10. The method as claimed in claim 8, wherein a Fourier transformation or an almost Fourier transformation of the measurement values is performed by a digital signal processor.

11. An electric vehicle comprising a drive unit (10), the driving unit having an electric motor (20), a transmission (30), a power electronics unit (40) for controlling the electric motor (20), and an acceleration sensor (50), wherein the acceleration sensor (50) is arranged in a housing (42) of the power electronics unit (40) and the housing (42) of the power electronics unit (40) is mechanically coupled to the electric motor (20) and/or to the transmission (30) in such a manner that vibrations that are generated by the electric motor (20) and/or by the transmission (30) are transmitted to the acceleration sensor (50) that is arranged in the housing (42) of the power electronics unit (40), said acceleration sensor being configured so as to receive the transmitted vibrations and to convert them into a measurement signal, and the drive unit (10) comprises a signal processing unit (60) that is configured to create an order spectrogram from the measurement signal and from a rotational speed of the electric motor (20).

Description

BRIEF DESCRIPTION OF THE DRAWINGS

[0028] Embodiments of the invention are further explained with the aid of the drawings and the description below.

[0029] In the drawings:

[0030] FIG. 1 illustrates a schematic view of a drive unit for an electric vehicle,

[0031] FIG. 2 illustrates a schematic circuit diagram of the drive unit shown in FIG. 1 and

[0032] FIG. 3 illustrates a graphic view of a created order spectrogram of the drive unit.

DETAILED DESCRIPTION

[0033] In the description below of the embodiments of the invention, like or similar elements are described by like reference numerals, wherein a description of these elements is not repeated in individual cases. The figures are only a schematic representation of the subject matter of the invention.

[0034] FIG. 1 illustrates a schematic view of a drive unit 10 for an electric vehicle. The drive unit 10 comprises an electric motor 20 having a housing 22. The drive unit 10 also comprises a transmission 30 having a housing 32. Moreover, the drive unit 10 comprises a power electronics unit 40 having a housing 42.

[0035] The housing 22 of the electric motor 20, the housing 32 of the transmission 30 and the housing 42 of the power electronics unit 40 are mechanically connected to one another in particular by means of screws (not illustrated in the figure).

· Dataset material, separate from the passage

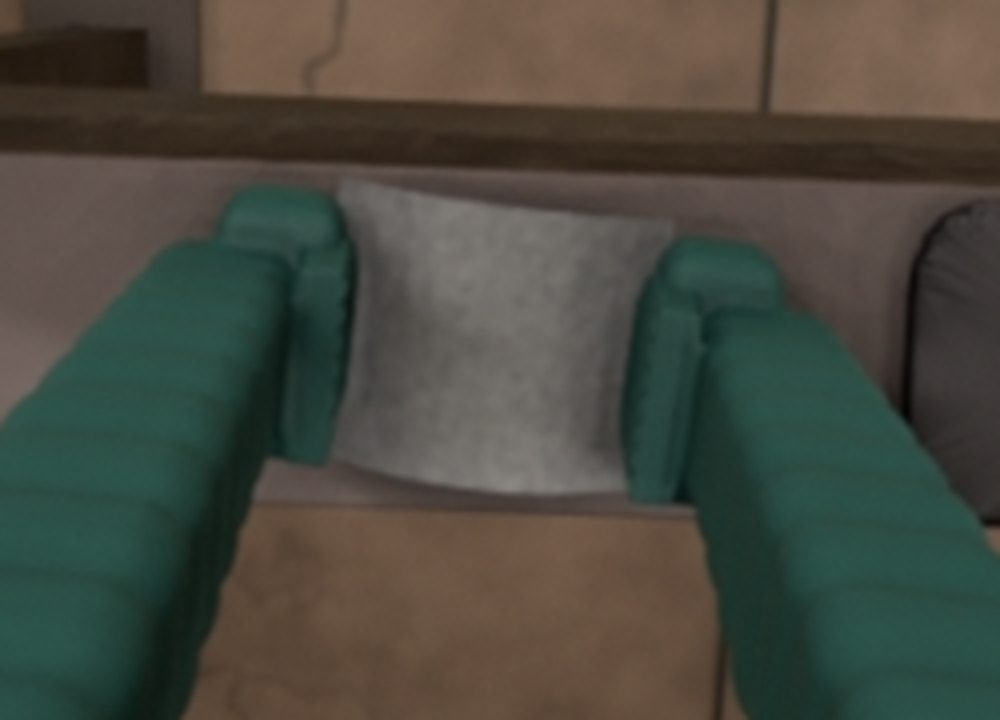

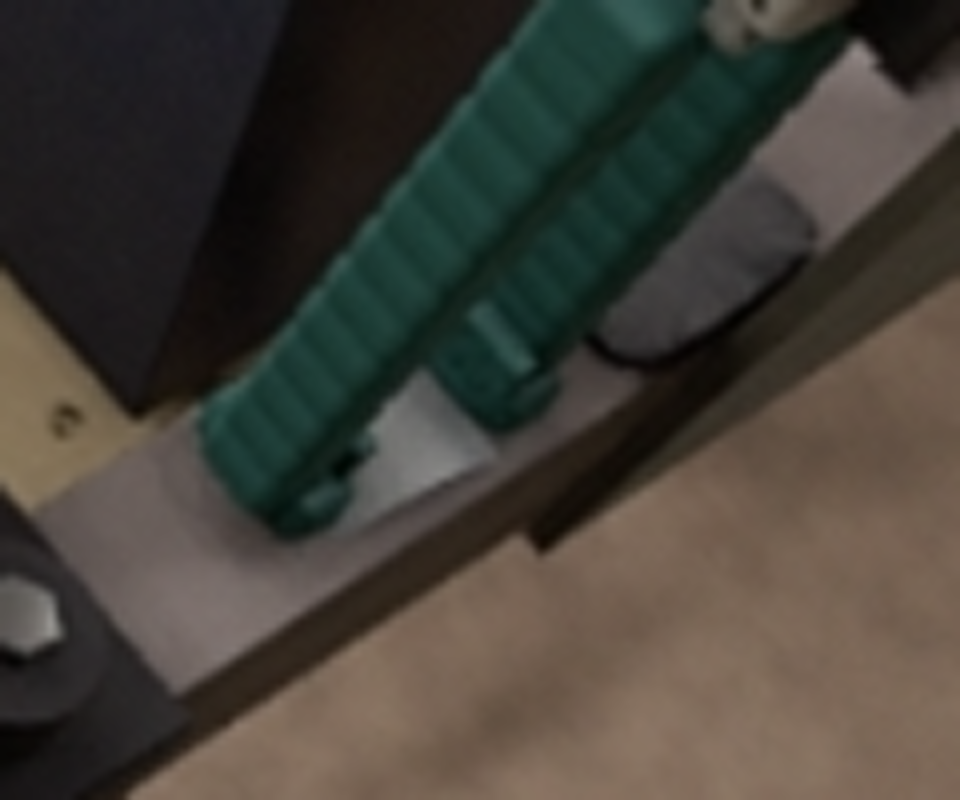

[0036] Vibrations that are generated by or in one of the housings 22, 32, 42 are transmitted to the other housings 22, 32, 42. During the operation of the drive unit 10, vibrations are generated in particular by the electric motor 20 and by the transmission 30.

[0037] The drive unit 10 also comprises an acceleration sensor 50. The acceleration sensor 50 is arranged in this case in the housing 42 of the power electronics unit 40. The housing 42 of the power electronics unit 40 is, as already mentioned, mechanically coupled to the electric motor 20 and to the transmission 30 in such a manner that vibrations that are generated by the electric motor 20 and by the transmission 30 are transmitted to the acceleration sensor 50 that is arranged in the housing 42 of the power electronics unit 40.

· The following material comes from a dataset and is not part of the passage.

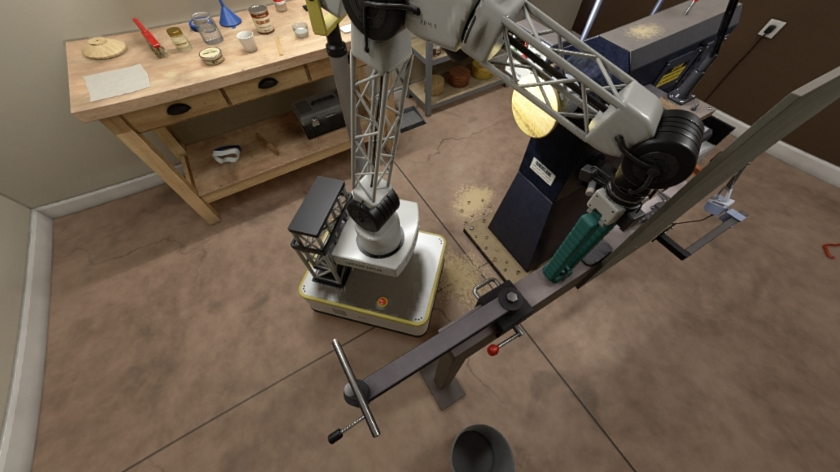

[0038] The acceleration sensor 50 of the drive unit 10 is configured so as to receive the vibrations that are transmitted to it and to convert these vibrations into a measurement signal. The acceleration sensor 50 is embodied in the present case as an MEMS sensor, in other words as a microelectromechanical system sensor. The acceleration sensor 50 is consequently relatively cost-efficient and comprises a compact structure.

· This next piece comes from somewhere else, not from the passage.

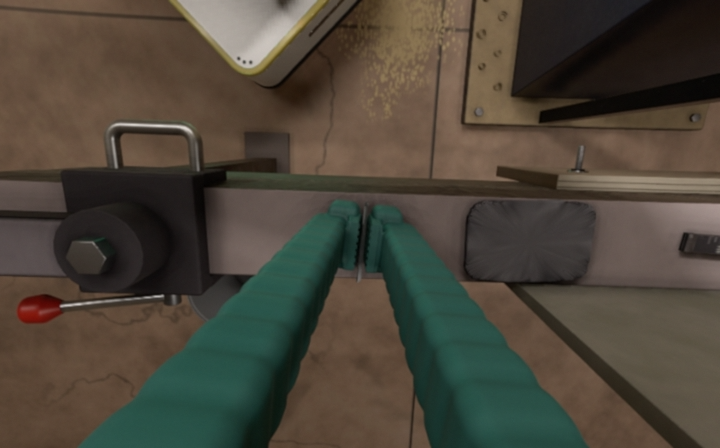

[0039] FIG. 2 illustrates a schematic circuit diagram of the drive unit 10 that is illustrated in FIG. 1 for an electric vehicle. The power electronics unit 40 serves to control the electric motor 20 and supplies an electrical current for driving the electric motor 20. The electric motor 20 is embodied in the present case as three-phase. The power electronics unit 40 is electrically connected by means of three-phase conductors to the electric motor 20.

[0040] The power electronics unit 40 of the drive unit 10 is electrically connected to a traction battery 15 of the electric vehicle. The traction battery 15 supplies in particular electrical energy for driving the electric vehicle. The power electronics unit 40 comprises a three-phase power inverter or inverter that from the DC voltage that is supplied by the traction battery 15 generates a three-phase AC voltage for controlling the three-phase electric motor 20.

[0041] The power electronics unit 40 of the drive unit 10 also comprises a signal processing unit 60 that is connected to the acceleration sensor 50. The signal processing unit 60 serves in particular so as to create an order spectrogram from the measurement signal of the acceleration sensor 50 and from a rotational speed of the electric motor 20.

[0042] The signal processing unit 60 of the power electronics unit 40 comprises a comparison unit. The comparison unit serves in particular so as to compare the level of the order spectrogram in the case of multiple orders with in each case a threshold value that is allocated to the order.

[0043] The signal processing unit 60 of the power electronics unit 40 also comprises a scanning unit. The scanning unit serves in particular to scan the measurement signal of the acceleration sensor 50 and to generate discrete-value measurement values. Depending upon the functioning principle of the scanning unit, the discrete-value measurement values can be discrete-time measurement values as well as discrete-angle measurement values.

[0044] For example, the scanning unit can scan the measurement signal in periodic time intervals. As a consequence, discrete-time measurement values are generated. In this case, the scanning frequency also remains constant in the case of a changing rotational speed of the electric motor 20. The scanning unit can also scan the measurement signal in the case of specific angles of rotation of the electric motor 20. As a consequence, discrete-angle measurement values are generated. In this case, the same number of measurement values are always generated during one rotation of the electric motor 20. In this case, the scanning frequency is proportional to the changing rotational speed of the electric motor 20.

[0045] The signal processing unit 60 of the power electronics unit 40 also comprises a digital signal processor. The digital signal processor serves in particular so as to perform a Fourier transformation or an almost Fourier transformation of the discrete-value measurement values. The discrete-value measurement values that are to be transformed can be discrete-time measurement values as well as discrete-angle measurement values.

[0046] FIG. 3 illustrates a graphic illustration of an order spectrogram of the drive unit 10, said order spectrogram being created by the signal processing unit 60 that is illustrated in FIG. 2. In this case, the frequency of the measurement signal that is received by the acceleration sensor 50 is plotted in the unit “Hz” on the x-axis. The rotational speed of the electric motor 20 is plotted in the unit “rotations per minute” on the y-axis. An order in the present case is a ratio of the frequency of the measurement signal to the rotational speed of the electric motor 20. It is to be noted that in order to calculate the said ratio the rotational speed of the electric motor 20 must first be converted into the unit “Hz”.

[0047] In this case, only one order is illustrated in the order spectrogram, the level of said order having exceeded an allocated threshold value. As is apparent from the graphic illustration in FIG. 3, the ratio of the frequency of the received measurement signal to the rotational speed of the electric motor 20 in the case of the illustrated order is equal to 27. The level of the 27.sup.th order of the order spectrogram therefore exceeds the allocated threshold value. A fault in the drive unit 10 is consequently detected.

[0048] The invention is not limited to the exemplary embodiments described here and the aspects mentioned in said exemplary embodiments. On the contrary, a multiplicity of variants that lie within the scope of professional expertise is possible within the range that is disclosed by the claims.